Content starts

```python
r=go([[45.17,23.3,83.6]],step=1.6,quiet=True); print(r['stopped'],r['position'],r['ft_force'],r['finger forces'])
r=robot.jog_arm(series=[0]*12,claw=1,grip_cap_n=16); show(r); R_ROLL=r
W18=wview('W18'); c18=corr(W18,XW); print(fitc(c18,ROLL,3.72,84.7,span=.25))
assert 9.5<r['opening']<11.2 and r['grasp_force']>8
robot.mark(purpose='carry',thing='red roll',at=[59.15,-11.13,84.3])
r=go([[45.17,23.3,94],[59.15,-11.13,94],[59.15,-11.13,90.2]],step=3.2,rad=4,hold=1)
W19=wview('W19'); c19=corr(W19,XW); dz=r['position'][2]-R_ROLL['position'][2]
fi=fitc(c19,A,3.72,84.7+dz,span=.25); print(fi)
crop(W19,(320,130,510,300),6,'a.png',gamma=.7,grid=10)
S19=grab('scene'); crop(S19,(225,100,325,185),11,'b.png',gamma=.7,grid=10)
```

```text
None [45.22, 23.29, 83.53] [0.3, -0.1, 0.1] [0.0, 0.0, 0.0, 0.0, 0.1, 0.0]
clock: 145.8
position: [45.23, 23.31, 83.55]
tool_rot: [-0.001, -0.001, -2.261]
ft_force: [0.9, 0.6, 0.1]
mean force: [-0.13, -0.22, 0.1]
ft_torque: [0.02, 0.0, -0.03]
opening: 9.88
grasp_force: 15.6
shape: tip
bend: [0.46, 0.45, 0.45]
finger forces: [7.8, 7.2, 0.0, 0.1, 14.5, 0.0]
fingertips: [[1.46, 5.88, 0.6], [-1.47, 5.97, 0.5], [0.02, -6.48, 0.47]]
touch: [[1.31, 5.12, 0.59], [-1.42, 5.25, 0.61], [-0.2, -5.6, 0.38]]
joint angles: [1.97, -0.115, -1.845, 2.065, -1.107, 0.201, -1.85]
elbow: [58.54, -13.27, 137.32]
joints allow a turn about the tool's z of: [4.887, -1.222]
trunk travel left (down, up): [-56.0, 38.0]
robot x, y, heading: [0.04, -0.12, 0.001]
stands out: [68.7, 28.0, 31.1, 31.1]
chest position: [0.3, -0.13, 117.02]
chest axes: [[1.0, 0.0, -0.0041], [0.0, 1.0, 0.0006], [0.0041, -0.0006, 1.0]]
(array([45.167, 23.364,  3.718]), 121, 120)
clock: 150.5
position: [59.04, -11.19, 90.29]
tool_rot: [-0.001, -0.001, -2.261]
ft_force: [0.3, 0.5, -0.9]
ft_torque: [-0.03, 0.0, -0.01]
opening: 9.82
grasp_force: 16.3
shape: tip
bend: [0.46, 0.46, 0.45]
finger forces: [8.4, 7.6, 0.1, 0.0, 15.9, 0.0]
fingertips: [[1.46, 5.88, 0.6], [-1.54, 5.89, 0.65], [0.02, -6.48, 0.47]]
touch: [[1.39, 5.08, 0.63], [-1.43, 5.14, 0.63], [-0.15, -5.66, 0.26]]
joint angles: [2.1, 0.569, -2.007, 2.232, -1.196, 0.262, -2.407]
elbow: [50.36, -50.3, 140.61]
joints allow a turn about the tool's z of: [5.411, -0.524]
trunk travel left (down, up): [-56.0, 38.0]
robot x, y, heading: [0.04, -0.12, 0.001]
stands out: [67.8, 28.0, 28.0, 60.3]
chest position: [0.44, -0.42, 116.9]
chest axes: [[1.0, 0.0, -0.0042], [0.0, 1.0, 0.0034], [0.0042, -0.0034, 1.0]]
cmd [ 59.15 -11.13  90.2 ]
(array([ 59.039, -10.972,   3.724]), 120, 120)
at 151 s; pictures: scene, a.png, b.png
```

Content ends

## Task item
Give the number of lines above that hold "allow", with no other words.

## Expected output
2